A veces las formas que tenemos de hacer el tiempo legible nos fallan. De golpe miras el calendario y ese día intenso y alegre que recién viviste realmente fueron seis. Te descubres en ese momento incapaz de procesar lo vivido, de decir qué aprendiste, si algo. Para asirlo, lo que queda es alternar al registro periodístico, sacudir lo inenarrable. De modo que te ves obligado a decir, tanto a los demás como a ti mismo, que el miércoles pasado culminó, en Cartagena y Bogotá, un encuentro asociado al Hay Festival llamado Bogotá39, en el que participaste por casi una semana.
El evento partía de una lista del mismo nombre, curada por Carmen Boullosa, Leila Guerrero y Darío Jaramillo, que ofrecía un panorama de escritores prometedores latinoamericanos menores de 40. Era la segunda edición de una del 2007, en la que Yolanda Arroyo representó la isla. En el marco del Festival, se dieron charlas que partían de la literatura para hablar del desplazamiento, de lo político, del activismo, de la desigualdad de género, la creatividad, etcétera, aunque siempre se regresó a aquello por lo que estaban allí, los libros…
Y ya. Me disculpo. Apenas puedo añadir mucho más que eso. Siento que le hago una injusticia al evento. Culpo a la persona que decidió meternos en un hotel, hacernos convivir como si de un experimento social se tratase. Confieso que no sé qué pasó allí que fuera memorable para un público lector y que me siento como parte de un culto, testigo deficiente, pero creyente al fin, de un pequeñísimo milagro.
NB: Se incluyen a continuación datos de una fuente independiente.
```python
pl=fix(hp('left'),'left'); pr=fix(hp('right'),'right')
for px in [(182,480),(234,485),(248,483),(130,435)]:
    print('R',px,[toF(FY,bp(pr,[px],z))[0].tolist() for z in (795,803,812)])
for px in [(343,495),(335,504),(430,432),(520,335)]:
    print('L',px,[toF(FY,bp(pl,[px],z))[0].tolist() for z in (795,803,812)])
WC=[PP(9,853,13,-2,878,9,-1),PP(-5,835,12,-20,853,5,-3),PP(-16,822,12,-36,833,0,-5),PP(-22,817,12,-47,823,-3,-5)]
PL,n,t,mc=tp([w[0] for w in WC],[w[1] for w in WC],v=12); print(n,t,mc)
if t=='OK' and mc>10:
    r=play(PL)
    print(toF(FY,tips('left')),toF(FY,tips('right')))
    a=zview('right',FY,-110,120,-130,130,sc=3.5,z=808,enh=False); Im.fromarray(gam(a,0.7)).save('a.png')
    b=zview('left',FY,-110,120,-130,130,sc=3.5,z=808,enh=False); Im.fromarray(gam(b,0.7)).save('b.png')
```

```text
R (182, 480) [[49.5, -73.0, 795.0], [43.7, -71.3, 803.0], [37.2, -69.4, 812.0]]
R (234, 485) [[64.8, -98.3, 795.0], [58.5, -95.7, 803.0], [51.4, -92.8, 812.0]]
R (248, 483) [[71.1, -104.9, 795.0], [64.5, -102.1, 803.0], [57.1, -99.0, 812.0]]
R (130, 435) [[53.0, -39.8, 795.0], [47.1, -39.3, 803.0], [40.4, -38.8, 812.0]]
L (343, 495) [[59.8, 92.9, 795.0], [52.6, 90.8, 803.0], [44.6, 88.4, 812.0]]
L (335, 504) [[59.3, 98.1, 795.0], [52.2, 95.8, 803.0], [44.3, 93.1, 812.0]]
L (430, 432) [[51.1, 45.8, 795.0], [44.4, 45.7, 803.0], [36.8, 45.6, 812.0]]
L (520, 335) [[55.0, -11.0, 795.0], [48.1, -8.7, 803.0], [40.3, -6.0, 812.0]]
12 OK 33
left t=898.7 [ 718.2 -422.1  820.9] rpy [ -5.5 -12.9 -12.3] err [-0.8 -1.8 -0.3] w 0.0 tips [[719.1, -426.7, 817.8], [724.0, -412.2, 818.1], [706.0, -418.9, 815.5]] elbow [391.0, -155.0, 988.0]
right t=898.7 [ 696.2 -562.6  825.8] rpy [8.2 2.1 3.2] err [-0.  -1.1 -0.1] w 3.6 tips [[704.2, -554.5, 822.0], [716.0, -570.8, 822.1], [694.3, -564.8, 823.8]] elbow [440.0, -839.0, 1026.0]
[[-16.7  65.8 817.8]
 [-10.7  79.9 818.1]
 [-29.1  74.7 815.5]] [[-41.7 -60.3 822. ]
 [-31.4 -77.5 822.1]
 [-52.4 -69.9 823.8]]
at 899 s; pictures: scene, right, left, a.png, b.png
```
Si algo puedo decir aquí con certeza, es que, durante el Bogotá39, aquel largo día que realmente fueron seis, se vivió, entre una treintena de desconocidos, un extrañísimo momento de sincronía, un momento a partir del cual se suspendió lo cotidiano y, como si en un vacío, lo literario fue suficiente para entablar complicidades.
Supongo que sí aprendí algo; que la literatura también es eso: el imprevisible misterio de coincidir con extraños.